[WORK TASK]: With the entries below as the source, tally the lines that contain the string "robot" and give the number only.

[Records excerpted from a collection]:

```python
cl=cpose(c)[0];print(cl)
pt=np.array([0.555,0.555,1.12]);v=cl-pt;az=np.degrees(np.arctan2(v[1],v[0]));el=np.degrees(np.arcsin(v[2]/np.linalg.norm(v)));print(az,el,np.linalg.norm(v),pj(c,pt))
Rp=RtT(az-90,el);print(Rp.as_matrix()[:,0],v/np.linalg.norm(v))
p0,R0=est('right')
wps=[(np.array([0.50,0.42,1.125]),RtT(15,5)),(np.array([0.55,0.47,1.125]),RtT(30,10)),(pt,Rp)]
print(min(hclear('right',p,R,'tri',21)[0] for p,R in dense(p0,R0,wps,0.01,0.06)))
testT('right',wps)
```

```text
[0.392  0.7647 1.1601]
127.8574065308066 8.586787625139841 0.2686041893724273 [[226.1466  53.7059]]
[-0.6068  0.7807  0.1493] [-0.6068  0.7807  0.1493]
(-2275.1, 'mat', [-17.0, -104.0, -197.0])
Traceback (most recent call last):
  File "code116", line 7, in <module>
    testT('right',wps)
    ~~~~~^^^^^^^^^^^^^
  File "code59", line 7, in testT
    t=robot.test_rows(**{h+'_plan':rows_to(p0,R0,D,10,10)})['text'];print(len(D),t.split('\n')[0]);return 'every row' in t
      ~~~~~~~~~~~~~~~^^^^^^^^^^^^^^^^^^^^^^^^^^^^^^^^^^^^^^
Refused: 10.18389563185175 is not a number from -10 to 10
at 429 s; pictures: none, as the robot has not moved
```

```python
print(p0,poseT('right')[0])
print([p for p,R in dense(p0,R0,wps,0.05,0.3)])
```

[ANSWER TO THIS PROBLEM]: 2